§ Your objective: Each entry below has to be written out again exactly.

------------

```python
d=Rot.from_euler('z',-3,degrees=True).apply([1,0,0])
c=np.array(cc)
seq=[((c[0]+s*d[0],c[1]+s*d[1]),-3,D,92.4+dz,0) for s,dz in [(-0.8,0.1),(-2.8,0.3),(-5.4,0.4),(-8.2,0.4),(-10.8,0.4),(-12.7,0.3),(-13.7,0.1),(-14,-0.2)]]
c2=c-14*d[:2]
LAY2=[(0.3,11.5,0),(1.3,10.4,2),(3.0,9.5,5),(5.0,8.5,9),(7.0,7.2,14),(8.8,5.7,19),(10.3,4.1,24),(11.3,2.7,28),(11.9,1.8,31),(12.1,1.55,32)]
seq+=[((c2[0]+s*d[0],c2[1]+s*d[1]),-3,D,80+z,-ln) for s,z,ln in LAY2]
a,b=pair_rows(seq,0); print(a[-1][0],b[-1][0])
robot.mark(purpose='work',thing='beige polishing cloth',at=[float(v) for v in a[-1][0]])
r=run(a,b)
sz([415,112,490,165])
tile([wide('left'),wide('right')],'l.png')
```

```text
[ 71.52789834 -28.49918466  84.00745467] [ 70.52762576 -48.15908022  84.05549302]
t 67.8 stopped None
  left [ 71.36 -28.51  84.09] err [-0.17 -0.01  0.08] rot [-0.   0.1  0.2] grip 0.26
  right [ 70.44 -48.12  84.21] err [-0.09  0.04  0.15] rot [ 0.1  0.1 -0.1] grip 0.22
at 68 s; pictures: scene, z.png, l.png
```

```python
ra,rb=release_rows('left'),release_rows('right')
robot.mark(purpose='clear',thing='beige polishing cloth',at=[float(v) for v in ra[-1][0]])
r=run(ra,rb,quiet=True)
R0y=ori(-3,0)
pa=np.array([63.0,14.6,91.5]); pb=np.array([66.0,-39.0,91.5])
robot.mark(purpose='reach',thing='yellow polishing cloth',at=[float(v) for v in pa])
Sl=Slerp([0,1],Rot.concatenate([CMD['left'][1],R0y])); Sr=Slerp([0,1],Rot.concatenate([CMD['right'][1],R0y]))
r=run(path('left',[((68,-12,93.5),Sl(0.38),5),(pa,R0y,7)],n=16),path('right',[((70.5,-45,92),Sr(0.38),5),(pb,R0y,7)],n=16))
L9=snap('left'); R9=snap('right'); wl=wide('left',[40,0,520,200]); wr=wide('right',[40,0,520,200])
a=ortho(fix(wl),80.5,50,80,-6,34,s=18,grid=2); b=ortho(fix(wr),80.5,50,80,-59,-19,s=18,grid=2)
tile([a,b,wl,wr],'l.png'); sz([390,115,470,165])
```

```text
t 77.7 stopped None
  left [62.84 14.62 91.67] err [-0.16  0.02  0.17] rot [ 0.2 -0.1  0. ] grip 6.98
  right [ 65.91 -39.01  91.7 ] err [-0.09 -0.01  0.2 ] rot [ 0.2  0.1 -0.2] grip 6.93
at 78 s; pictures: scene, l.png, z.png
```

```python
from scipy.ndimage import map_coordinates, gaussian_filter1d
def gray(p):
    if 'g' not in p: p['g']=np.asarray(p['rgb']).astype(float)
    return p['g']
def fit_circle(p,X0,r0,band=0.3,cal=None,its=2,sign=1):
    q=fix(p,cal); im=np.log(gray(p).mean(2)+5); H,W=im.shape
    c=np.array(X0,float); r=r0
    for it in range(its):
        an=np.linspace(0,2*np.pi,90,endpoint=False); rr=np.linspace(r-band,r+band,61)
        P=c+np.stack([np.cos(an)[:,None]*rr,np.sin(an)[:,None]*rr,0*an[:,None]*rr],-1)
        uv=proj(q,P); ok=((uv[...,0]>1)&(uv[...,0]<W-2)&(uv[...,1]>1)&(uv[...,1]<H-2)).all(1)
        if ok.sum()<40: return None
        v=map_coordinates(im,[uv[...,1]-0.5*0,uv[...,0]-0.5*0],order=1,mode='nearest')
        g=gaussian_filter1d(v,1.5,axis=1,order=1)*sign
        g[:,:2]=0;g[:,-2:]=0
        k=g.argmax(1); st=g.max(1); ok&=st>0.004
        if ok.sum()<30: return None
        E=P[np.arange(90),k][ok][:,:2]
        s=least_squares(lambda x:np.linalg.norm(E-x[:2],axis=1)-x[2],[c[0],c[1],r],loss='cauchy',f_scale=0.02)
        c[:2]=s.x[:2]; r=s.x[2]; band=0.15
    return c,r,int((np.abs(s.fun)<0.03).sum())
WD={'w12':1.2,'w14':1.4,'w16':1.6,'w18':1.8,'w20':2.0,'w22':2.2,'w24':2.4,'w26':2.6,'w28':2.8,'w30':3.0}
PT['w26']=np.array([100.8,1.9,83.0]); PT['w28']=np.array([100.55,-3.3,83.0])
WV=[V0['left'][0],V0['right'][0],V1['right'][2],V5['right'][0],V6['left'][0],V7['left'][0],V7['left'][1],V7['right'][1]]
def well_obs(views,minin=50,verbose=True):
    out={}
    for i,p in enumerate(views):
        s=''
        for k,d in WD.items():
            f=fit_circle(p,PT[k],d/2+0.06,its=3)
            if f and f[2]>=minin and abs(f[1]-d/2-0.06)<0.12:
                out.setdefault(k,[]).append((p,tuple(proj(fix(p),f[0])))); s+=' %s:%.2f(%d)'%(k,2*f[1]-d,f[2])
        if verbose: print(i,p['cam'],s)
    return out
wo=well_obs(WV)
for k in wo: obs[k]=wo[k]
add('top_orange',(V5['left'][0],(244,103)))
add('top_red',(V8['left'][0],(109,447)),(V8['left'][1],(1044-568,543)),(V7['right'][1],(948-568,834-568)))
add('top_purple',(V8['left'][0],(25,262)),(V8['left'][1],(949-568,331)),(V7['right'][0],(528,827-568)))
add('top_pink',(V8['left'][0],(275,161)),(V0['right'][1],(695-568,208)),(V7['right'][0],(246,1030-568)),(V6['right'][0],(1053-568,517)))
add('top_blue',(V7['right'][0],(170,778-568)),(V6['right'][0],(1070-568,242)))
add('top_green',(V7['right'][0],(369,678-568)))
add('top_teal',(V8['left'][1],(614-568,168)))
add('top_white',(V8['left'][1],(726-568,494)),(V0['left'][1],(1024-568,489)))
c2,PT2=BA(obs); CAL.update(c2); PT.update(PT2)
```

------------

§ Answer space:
```python
d=Rot.from_euler('z',-3,degrees=True).apply([1,0,0])
c=np.array(cc)
seq=[((c[0]+s*d[0],c[1]+s*d[1]),-3,D,92.4+dz,0) for s,dz in [(-0.8,0.1),(-2.8,0.3),(-5.4,0.4),(-8.2,0.4),(-10.8,0.4),(-12.7,0.3),(-13.7,0.1),(-14,-0.2)]]
c2=c-14*d[:2]
LAY2=[(0.3,11.5,0),(1.3,10.4,2),(3.0,9.5,5),(5.0,8.5,9),(7.0,7.2,14),(8.8,5.7,19),(10.3,4.1,24),(11.3,2.7,28),(11.9,1.8,31),(12.1,1.55,32)]
seq+=[((c2[0]+s*d[0],c2[1]+s*d[1]),-3,D,80+z,-ln) for s,z,ln in LAY2]
a,b=pair_rows(seq,0); print(a[-1][0],b[-1][0])
robot.mark(purpose='work',thing='beige polishing cloth',at=[float(v) for v in a[-1][0]])
r=run(a,b)
sz([415,112,490,165])
tile([wide('left'),wide('right')],'l.png')
```

```text
[ 71.52789834 -28.49918466  84.00745467] [ 70.52762576 -48.15908022  84.05549302]
t 67.8 stopped None
  left [ 71.36 -28.51  84.09] err [-0.17 -0.01  0.08] rot [-0.   0.1  0.2] grip 0.26
  right [ 70.44 -48.12  84.21] err [-0.09  0.04  0.15] rot [ 0.1  0.1 -0.1] grip 0.22
at 68 s; pictures: scene, z.png, l.png
```

```python
ra,rb=release_rows('left'),release_rows('right')
robot.mark(purpose='clear',thing='beige polishing cloth',at=[float(v) for v in ra[-1][0]])
r=run(ra,rb,quiet=True)
R0y=ori(-3,0)
pa=np.array([63.0,14.6,91.5]); pb=np.array([66.0,-39.0,91.5])
robot.mark(purpose='reach',thing='yellow polishing cloth',at=[float(v) for v in pa])
Sl=Slerp([0,1],Rot.concatenate([CMD['left'][1],R0y])); Sr=Slerp([0,1],Rot.concatenate([CMD['right'][1],R0y]))
r=run(path('left',[((68,-12,93.5),Sl(0.38),5),(pa,R0y,7)],n=16),path('right',[((70.5,-45,92),Sr(0.38),5),(pb,R0y,7)],n=16))
L9=snap('left'); R9=snap('right'); wl=wide('left',[40,0,520,200]); wr=wide('right',[40,0,520,200])
a=ortho(fix(wl),80.5,50,80,-6,34,s=18,grid=2); b=ortho(fix(wr),80.5,50,80,-59,-19,s=18,grid=2)
tile([a,b,wl,wr],'l.png'); sz([390,115,470,165])
```

```text
t 77.7 stopped None
  left [62.84 14.62 91.67] err [-0.16  0.02  0.17] rot [ 0.2 -0.1  0. ] grip 6.98
  right [ 65.91 -39.01  91.7 ] err [-0.09 -0.01  0.2 ] rot [ 0.2  0.1 -0.2] grip 6.93
at 78 s; pictures: scene, l.png, z.png
```

```python
from scipy.ndimage import map_coordinates, gaussian_filter1d
def gray(p):
    if 'g' not in p: p['g']=np.asarray(p['rgb']).astype(float)
    return p['g']
def fit_circle(p,X0,r0,band=0.3,cal=None,its=2,sign=1):
    q=fix(p,cal); im=np.log(gray(p).mean(2)+5); H,W=im.shape
    c=np.array(X0,float); r=r0
    for it in range(its):
        an=np.linspace(0,2*np.pi,90,endpoint=False); rr=np.linspace(r-band,r+band,61)
        P=c+np.stack([np.cos(an)[:,None]*rr,np.sin(an)[:,None]*rr,0*an[:,None]*rr],-1)
        uv=proj(q,P); ok=((uv[...,0]>1)&(uv[...,0]<W-2)&(uv[...,1]>1)&(uv[...,1]<H-2)).all(1)
        if ok.sum()<40: return None
        v=map_coordinates(im,[uv[...,1]-0.5*0,uv[...,0]-0.5*0],order=1,mode='nearest')
        g=gaussian_filter1d(v,1.5,axis=1,order=1)*sign
        g[:,:2]=0;g[:,-2:]=0
        k=g.argmax(1); st=g.max(1); ok&=st>0.004
        if ok.sum()<30: return None
        E=P[np.arange(90),k][ok][:,:2]
        s=least_squares(lambda x:np.linalg.norm(E-x[:2],axis=1)-x[2],[c[0],c[1],r],loss='cauchy',f_scale=0.02)
        c[:2]=s.x[:2]; r=s.x[2]; band=0.15
    return c,r,int((np.abs(s.fun)<0.03).sum())
WD={'w12':1.2,'w14':1.4,'w16':1.6,'w18':1.8,'w20':2.0,'w22':2.2,'w24':2.4,'w26':2.6,'w28':2.8,'w30':3.0}
PT['w26']=np.array([100.8,1.9,83.0]); PT['w28']=np.array([100.55,-3.3,83.0])
WV=[V0['left'][0],V0['right'][0],V1['right'][2],V5['right'][0],V6['left'][0],V7['left'][0],V7['left'][1],V7['right'][1]]
def well_obs(views,minin=50,verbose=True):
    out={}
    for i,p in enumerate(views):
        s=''
        for k,d in WD.items():
            f=fit_circle(p,PT[k],d/2+0.06,its=3)
            if f and f[2]>=minin and abs(f[1]-d/2-0.06)<0.12:
                out.setdefault(k,[]).append((p,tuple(proj(fix(p),f[0])))); s+=' %s:%.2f(%d)'%(k,2*f[1]-d,f[2])
        if verbose: print(i,p['cam'],s)
    return out
wo=well_obs(WV)
for k in wo: obs[k]=wo[k]
add('top_orange',(V5['left'][0],(244,103)))
add('top_red',(V8['left'][0],(109,447)),(V8['left'][1],(1044-568,543)),(V7['right'][1],(948-568,834-568)))
add('top_purple',(V8['left'][0],(25,262)),(V8['left'][1],(949-568,331)),(V7['right'][0],(528,827-568)))
add('top_pink',(V8['left'][0],(275,161)),(V0['right'][1],(695-568,208)),(V7['right'][0],(246,1030-568)),(V6['right'][0],(1053-568,517)))
add('top_blue',(V7['right'][0],(170,778-568)),(V6['right'][0],(1070-568,242)))
add('top_green',(V7['right'][0],(369,678-568)))
add('top_teal',(V8['left'][1],(614-568,168)))
add('top_white',(V8['left'][1],(726-568,494)),(V0['left'][1],(1024-568,489)))
c2,PT2=BA(obs); CAL.update(c2); PT.update(PT2)
```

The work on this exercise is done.